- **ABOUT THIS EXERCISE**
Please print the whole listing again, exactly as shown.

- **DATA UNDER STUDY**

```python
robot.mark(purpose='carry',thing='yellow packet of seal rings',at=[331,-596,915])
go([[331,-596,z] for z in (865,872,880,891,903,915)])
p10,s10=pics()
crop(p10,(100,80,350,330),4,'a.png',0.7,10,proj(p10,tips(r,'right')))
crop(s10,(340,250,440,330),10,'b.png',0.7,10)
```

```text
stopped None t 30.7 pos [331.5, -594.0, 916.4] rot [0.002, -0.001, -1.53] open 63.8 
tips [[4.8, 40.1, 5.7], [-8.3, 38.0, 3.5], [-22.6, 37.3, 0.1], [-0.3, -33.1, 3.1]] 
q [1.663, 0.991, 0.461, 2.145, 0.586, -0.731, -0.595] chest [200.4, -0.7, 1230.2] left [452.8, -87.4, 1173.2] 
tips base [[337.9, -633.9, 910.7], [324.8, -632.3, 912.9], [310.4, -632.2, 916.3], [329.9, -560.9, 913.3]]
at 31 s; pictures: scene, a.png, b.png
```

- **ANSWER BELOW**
```python
robot.mark(purpose='carry',thing='yellow packet of seal rings',at=[331,-596,915])
go([[331,-596,z] for z in (865,872,880,891,903,915)])
p10,s10=pics()
crop(p10,(100,80,350,330),4,'a.png',0.7,10,proj(p10,tips(r,'right')))
crop(s10,(340,250,440,330),10,'b.png',0.7,10)
```

```text
stopped None t 30.7 pos [331.5, -594.0, 916.4] rot [0.002, -0.001, -1.53] open 63.8 
tips [[4.8, 40.1, 5.7], [-8.3, 38.0, 3.5], [-22.6, 37.3, 0.1], [-0.3, -33.1, 3.1]] 
q [1.663, 0.991, 0.461, 2.145, 0.586, -0.731, -0.595] chest [200.4, -0.7, 1230.2] left [452.8, -87.4, 1173.2] 
tips base [[337.9, -633.9, 910.7], [324.8, -632.3, 912.9], [310.4, -632.2, 916.3], [329.9, -560.9, 913.3]]
at 31 s; pictures: scene, a.png, b.png
```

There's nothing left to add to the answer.